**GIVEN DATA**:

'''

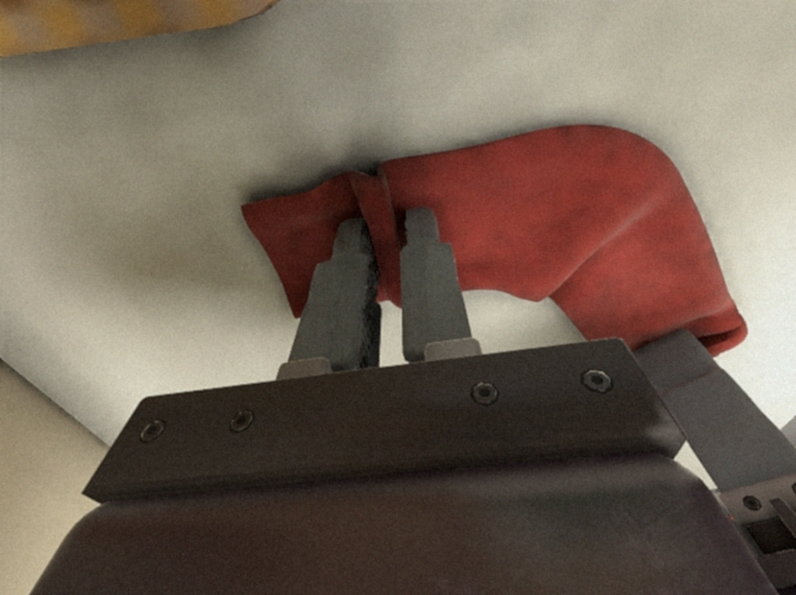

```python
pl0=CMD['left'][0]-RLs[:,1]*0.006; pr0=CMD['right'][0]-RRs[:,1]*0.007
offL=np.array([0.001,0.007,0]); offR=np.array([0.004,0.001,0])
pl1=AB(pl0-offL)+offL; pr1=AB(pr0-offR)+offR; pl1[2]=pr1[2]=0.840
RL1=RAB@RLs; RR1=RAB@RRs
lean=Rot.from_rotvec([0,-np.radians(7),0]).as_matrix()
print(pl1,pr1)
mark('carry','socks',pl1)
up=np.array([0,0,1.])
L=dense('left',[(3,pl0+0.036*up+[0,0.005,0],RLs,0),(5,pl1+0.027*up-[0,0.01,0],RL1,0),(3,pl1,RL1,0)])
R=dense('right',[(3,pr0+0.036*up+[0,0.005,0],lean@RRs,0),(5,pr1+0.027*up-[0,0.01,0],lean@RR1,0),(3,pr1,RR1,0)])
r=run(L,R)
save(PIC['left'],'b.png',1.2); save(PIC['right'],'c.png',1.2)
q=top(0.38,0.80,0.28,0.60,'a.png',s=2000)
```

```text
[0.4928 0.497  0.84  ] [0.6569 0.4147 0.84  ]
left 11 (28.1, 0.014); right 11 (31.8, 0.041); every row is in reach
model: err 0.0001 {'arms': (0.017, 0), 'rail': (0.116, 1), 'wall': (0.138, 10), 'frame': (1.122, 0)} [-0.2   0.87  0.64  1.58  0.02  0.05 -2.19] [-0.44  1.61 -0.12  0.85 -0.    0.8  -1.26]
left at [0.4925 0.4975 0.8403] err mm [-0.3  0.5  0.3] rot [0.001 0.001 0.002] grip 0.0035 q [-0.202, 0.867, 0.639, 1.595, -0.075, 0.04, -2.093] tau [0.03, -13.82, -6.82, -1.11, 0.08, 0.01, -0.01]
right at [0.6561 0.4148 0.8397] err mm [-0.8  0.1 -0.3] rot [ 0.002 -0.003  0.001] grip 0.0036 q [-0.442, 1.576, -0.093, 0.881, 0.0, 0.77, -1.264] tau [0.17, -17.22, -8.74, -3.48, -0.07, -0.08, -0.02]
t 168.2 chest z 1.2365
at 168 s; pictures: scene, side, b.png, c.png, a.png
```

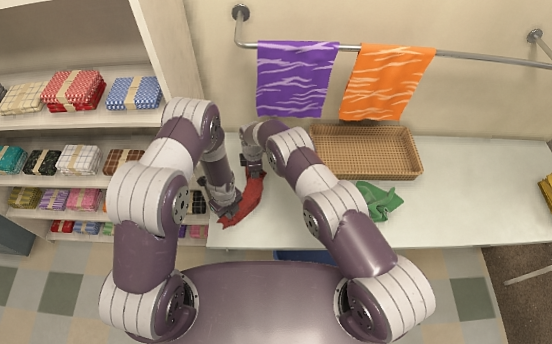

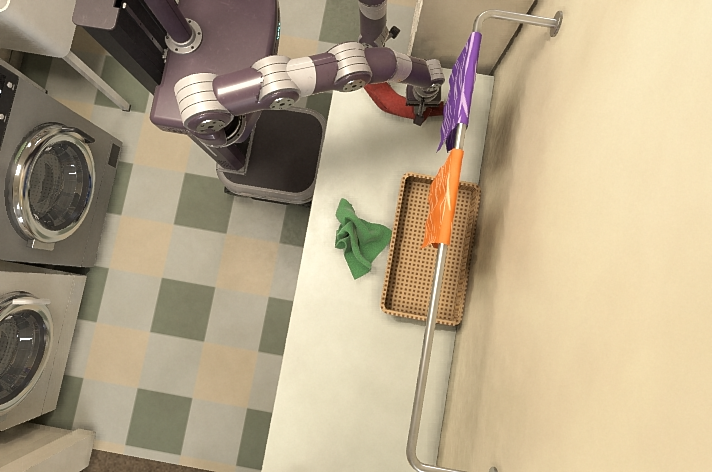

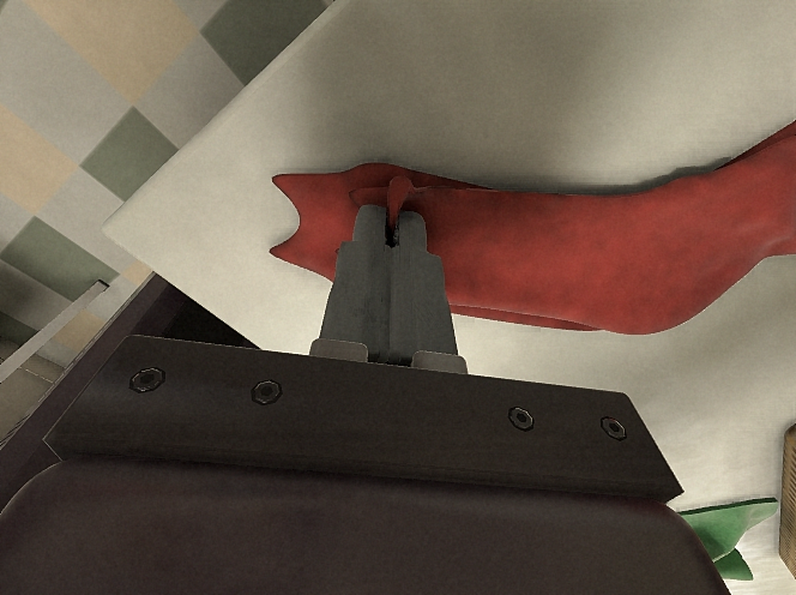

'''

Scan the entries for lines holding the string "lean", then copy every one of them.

lean=Rot.from_rotvec([0,-np.radians(7),0]).as_matrix()
R=dense('right',[(3,pr0+0.036*up+[0,0.005,0],lean@RRs,0),(5,pr1+0.027*up-[0,0.01,0],lean@RR1,0),(3,pr1,RR1,0)])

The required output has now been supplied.